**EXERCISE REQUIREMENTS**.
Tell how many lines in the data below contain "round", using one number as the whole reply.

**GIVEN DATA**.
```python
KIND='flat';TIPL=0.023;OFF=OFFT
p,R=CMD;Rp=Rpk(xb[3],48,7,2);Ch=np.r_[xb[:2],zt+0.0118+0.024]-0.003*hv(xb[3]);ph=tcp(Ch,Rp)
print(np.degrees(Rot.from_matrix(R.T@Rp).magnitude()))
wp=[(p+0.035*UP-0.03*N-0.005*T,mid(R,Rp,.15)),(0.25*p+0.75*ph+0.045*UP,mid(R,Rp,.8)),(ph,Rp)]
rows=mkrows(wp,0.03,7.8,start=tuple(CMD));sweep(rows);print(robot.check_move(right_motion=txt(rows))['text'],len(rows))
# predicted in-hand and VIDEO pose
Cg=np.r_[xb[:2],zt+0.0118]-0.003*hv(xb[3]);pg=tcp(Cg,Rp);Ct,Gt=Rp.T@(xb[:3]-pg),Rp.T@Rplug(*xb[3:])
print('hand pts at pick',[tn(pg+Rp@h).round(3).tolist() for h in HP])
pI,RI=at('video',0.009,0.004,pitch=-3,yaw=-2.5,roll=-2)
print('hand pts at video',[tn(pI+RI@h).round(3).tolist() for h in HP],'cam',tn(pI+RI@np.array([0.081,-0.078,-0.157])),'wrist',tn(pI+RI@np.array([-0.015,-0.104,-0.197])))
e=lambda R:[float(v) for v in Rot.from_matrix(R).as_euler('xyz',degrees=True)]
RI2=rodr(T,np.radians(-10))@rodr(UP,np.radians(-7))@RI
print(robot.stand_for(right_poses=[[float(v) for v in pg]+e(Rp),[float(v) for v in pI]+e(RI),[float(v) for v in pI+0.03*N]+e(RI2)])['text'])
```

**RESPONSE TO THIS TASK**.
2